GandalfElGris wrote:
As for the people who hate reading programming books (and I wonder if they even read any kind of book), I've seen too many of the kind writing (or rather copying and patching) code they don't understand, yielding to error-prone, unmantainable, non-reusable code.
meh. the point you'd really want to make is that people who read books don't make those mistakes. but if you actually tried to make that point, i'd ask to see your data.
GandalfElGris wrote:
and I wonder if they even read any kind of book
what on earth could you mean by that? personally, i read about a book a month: fiction, non-fiction, scientific, essays, whatever looks good - but none of them are programming books.
Chris Losinger wrote:
meh. the point you'd really want to make is that people who read books don't make those mistakes. but if you actually tried to make that point, i'd ask to see your data.

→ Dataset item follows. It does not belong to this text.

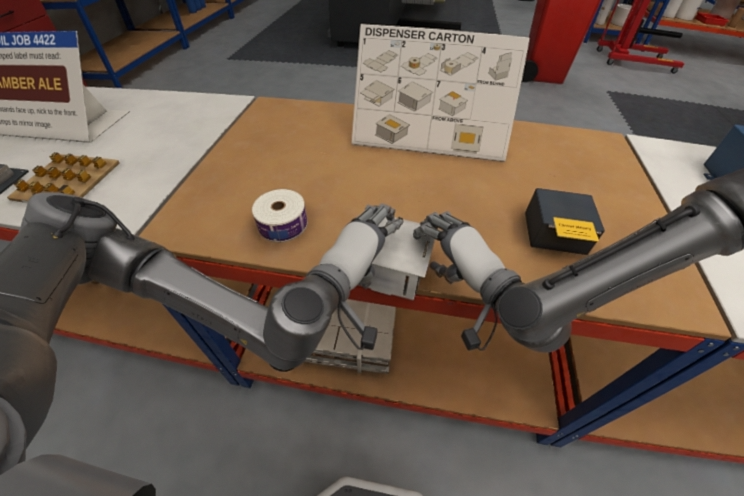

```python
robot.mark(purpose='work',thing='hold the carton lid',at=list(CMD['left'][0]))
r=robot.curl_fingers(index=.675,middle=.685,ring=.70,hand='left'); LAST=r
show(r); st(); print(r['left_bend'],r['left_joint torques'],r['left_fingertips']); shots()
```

How would you know my point better than myself? Anyway granted, a lot of programmers who read programming books do the same and worse mistakes. But they are simply lousy programmers, and would remain lousy with or without reading. My point would really be that I don't see how anyone could learn concepts like modeling, methodologies, frameworks, algorithms, etc., without reading or attending a class -which you also despise-. I wonder how you've learnt these concepts by just reading source code. I must agree with you, however, that many programming books are bad. Most of them show you how to code in a particular language through sample code and algorithms, but they don't teach you how to write applications using a certain methodology -for which a chosen language is needed-.
Chris Losinger wrote:
what on earth could you mean by that? personally, i read about a book a month: fiction, non-fiction, scientific, essays, whatever looks good - but none of them are programming books.
Good for you. I didn't mean for you taking it personally, but I've known quite a few students & programmers who hate reading programming books just because they don't like reading any kind of books.